Os seios eram pequenos, harmonizando com a postura confiante e o jeito seguro de quem não passava despercebida em lugar nenhum. Mas foi o conjunto de tatuagens que realmente chamou minha atenção. Elas cobriam boa parte de seus braços, e, entre elas, uma se destacou: "Karma", em letras precisas e fortes. Um tanto irônico, não? Afinal, parecia que ex-namoradas eram mesmo meu karma.
Dois brincos pendiam no mesmo buraco de cada orelha, ela parecia me observar da mesma forma que eu a estudava — atenta, sem pressa, como quem gosta de medir o terreno antes de dar qualquer passo. O ar entre nós ficou carregado de tensão, e, para dissipar o desconforto, Bruna virou-se para mim com um sorriso doce e falou:
— Ei, boa sorte. Você é ótima, lembra disso! – Deu-me um beijo na bochecha
E depois, olhando para ela, completou com aquele tom inconfundível de carinho:
— Quanto a você, estarei torcendo, como sempre.
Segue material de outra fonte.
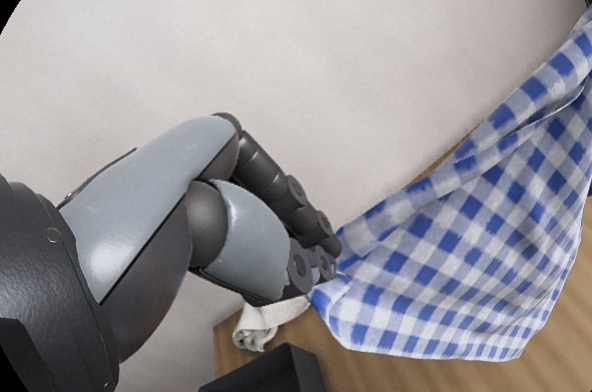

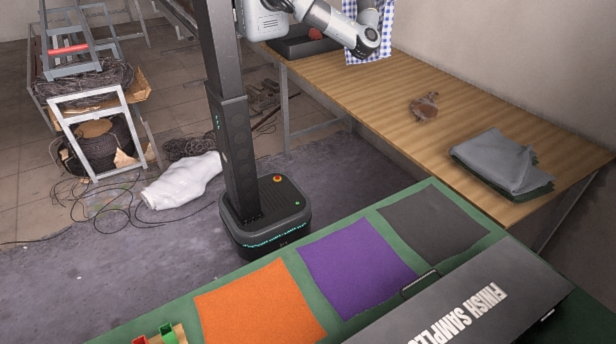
Suspirou, apaixonada, e eu senti meu sangue ferver. Ainda deram um selinho. Por que, diabos, Bruna tinha que namorar a ex da minha atual? Que bagunça. Que inferno. Nem sei se estavam namorando de fato, mas não faço questão de saber. Bruna continuou:
— Fê, vem para a arquibancada comigo? — Bruna chamou, os olhos brilhando de empolgação.
— Vamos. Se importa, amor? — Fernanda virou-se para mim, esperando minha permissão.
— Não, claro que não — respondi, tentando soar convincente. Depositei um beijo suave em sua testa e sussurrei: — Torce por mim.
— Eu sempre vou torcer por você.
Ela sorriu antes de selar nossos lábios com um beijo rápido. Depois, seguiu de braços dados com Bruna, que já tagarelava alguma coisa. Eu não conseguia ouvir, mas dava para perceber o entusiasmo na voz. Talvez ela estivesse mesmo feliz demais com Alessandra para notar como aquela situação era absurda. Ou talvez estivesse cega. Muito cega.
Tentei me concentrar, mas senti a presença dela antes mesmo de levantar o olhar. Alessandra. Agora era só nós duas, em pé ao lado do campo, o silêncio entre nós tão incômodo quanto inevitável.
— Você joga há muito tempo? — a voz dela quebrou o clima tenso.
— Jogo. Desde o colegial — respondi, sem demonstrar muito entusiasmo.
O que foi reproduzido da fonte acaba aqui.